Czech Jesuit brother and painter

Josef Kramolín (11 April 1730 - 27 April 1802) was a Czech Jesuit brother and painter. He primarily painted religious-themed frescoes.

==Early life==
The registry records in Nymburk parish show a record of the baptism of 12 April 1730. He was baptized as Josef Karel. His parents were already permanently settled in Nymburk, named Joseph George Kramolín (1706 - 1733) and Barbara, née White (1701-1751). Kramolín had two siblings, a brother Wenceslas (1733-1799), who was also a painter by vocation, and a sister, Barbara, Dorothy (1732 -?).

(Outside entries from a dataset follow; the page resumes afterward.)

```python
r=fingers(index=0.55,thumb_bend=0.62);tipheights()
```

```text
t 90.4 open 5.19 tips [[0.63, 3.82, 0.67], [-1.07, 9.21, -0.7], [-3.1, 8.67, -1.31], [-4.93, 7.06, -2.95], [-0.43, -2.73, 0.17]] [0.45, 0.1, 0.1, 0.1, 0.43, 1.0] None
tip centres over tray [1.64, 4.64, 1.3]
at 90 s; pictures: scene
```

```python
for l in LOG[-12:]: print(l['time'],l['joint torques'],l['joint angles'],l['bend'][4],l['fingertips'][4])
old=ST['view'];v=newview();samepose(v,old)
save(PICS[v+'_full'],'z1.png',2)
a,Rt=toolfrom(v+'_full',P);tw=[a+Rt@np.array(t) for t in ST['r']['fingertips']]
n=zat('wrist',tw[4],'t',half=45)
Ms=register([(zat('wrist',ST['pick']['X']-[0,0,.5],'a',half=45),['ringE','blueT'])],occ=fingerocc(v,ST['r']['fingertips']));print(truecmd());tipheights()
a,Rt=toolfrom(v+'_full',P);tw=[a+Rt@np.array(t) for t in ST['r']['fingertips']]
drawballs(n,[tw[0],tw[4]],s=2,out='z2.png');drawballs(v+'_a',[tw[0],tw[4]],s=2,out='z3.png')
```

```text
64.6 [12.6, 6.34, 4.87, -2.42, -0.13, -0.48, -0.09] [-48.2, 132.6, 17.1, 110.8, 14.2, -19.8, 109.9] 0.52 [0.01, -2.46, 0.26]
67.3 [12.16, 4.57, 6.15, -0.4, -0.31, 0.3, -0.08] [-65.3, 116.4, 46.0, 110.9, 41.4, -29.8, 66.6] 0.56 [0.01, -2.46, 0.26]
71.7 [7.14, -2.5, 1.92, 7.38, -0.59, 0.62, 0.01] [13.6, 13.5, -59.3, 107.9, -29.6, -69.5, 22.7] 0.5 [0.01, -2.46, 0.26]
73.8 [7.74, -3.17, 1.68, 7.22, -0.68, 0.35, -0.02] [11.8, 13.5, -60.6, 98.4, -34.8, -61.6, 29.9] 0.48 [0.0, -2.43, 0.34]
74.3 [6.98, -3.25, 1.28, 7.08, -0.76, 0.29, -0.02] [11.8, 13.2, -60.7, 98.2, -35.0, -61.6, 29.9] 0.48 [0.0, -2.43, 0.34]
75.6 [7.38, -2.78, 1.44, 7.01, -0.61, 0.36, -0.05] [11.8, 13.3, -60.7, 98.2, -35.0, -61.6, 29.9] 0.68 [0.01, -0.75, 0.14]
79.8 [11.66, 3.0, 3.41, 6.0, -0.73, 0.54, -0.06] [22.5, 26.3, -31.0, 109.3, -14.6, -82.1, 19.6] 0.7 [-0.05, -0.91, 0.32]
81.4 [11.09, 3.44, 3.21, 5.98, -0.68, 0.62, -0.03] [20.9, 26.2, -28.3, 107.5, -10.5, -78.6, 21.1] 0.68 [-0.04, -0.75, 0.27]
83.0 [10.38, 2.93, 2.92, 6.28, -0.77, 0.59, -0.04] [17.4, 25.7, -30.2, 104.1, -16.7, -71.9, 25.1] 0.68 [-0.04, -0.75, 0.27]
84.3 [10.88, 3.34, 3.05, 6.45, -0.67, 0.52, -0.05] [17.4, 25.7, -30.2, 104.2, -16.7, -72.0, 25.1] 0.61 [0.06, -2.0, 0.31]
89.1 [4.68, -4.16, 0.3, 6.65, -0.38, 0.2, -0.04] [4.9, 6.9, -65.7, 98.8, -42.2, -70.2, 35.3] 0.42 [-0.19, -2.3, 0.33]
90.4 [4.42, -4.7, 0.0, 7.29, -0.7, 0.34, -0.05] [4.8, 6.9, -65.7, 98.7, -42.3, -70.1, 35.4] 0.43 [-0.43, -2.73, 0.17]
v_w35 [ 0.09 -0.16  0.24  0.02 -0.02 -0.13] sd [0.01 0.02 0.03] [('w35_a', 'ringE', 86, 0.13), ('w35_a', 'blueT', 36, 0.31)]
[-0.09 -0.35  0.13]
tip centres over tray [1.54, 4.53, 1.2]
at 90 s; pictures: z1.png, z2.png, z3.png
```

Kramolín was guided by his parents to sing, and in 1743 he worked briefly in a chorus in the St. Vitus Cathedral in Prague. He also lived in a Benedictine monastery in the church. After Prague began besieging Prussians he briefly returned to Nymburk, then soon went to Kutná Hora, in seminars at the church to complete his education. In Kutna Hora he received the rudiments of the art of painting from the artist Vit Hrdlicka. In 1751 Kramolín 's mother died, so he returned to Nymburk, and became a painter. He later moved to Prague, where he became an apprentice to Franz Xaver Palko, who was working on the frescoes in the Jesuit church of St. Nicholas in Prague. From that experience he got the basics, and learned to mix colors and perfected his drawing style. At this time, he got his first individual contract.

==Career==
In 1757 he went to Vienna, where on 5 October 1757 he studied at Hofakademie der Maler, Bildhauer und Baukunst (Imperial and Royal Court Academy of painters, sculptors and architecture). At the Vienna Academy he remained only a few months, and in April of the following year was admitted as a novice in the Jesuit order in Prague. As a lay brother he worked until the Order's suppression in 1773. The archives can be found records of his stay on the Order track - in 1758 was listed as a novice in Brno, and in 1759 as a novice in college at St. Nicholas in Prague's Lesser Town. Between 1760 - 1770 he was listed as a lay brother in college at St. Clement in the Old Town of Prague (Clementinum), in 1771 again at St. Nicholas, and in 1772 in Chomutov. During this period he painted mainly altar architecture in monastic churches.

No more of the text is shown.